The most obvious area where the SNP could influence Conservative policy is on greater fiscal autonomy for Scotland, with Cameron and Sturgeon already engaged in discussions over the future of devolution.
But beyond the questions over policy, the Tory win puts the SNP in a position it has traditionally been comfortable with, as the voice of protest against a Westminster government.
And with Labour entering into a period of introspection, the time is ripe for the SNP’s 56 MPs to make waves in their new home. The SNP has been clear that its victory is not a mandate for another referendum, but that will not stop the party from furthering its cause by other means. Cynics would argue that many Tories might be all too willing to oblige.
In the heat of the campaign, Lord Forsyth warned Cameron his approach risked winning an election but losing a union.
He said: “We’ve had the dilemma for Conservatives, which is they want to be the largest party at Westminster and therefore, some see the fact that the nationalists are going to take seats in Scotland will be helpful. But that is a short-term and dangerous view which threatens the integrity of our country.”
Standing outside Downing Street, he promised to strengthen devolution to Scotland, Wales and Northern Ireland, pledging that Scotland would have “the strongest devolved parliament in the world”.
Cameron said: “We will govern as a party of one nation, one United Kingdom.

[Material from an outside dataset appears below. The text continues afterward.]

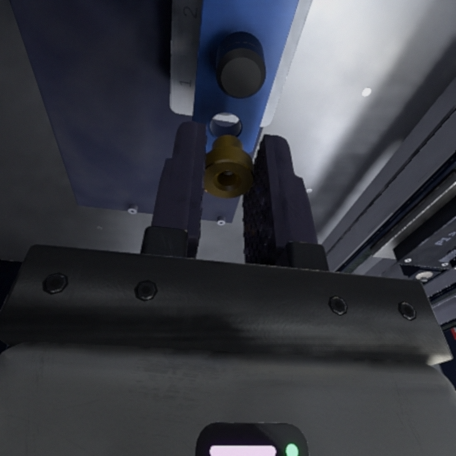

That means ensuring this recovery reaches all parts of our country, from north to south, to east to west.”
Whether that will be enough to assuage the fears of critics remains to be seen.
The irony is that, following the No vote and seen through the lens of rising English nationalism, consent to the continuation of the UK is, arguably, more secure in Scotland than it is in England.
With the Tories in power, the SNP in opposition and Labour in chaos, it could be that independence does not come from Scotland, but from Westminster.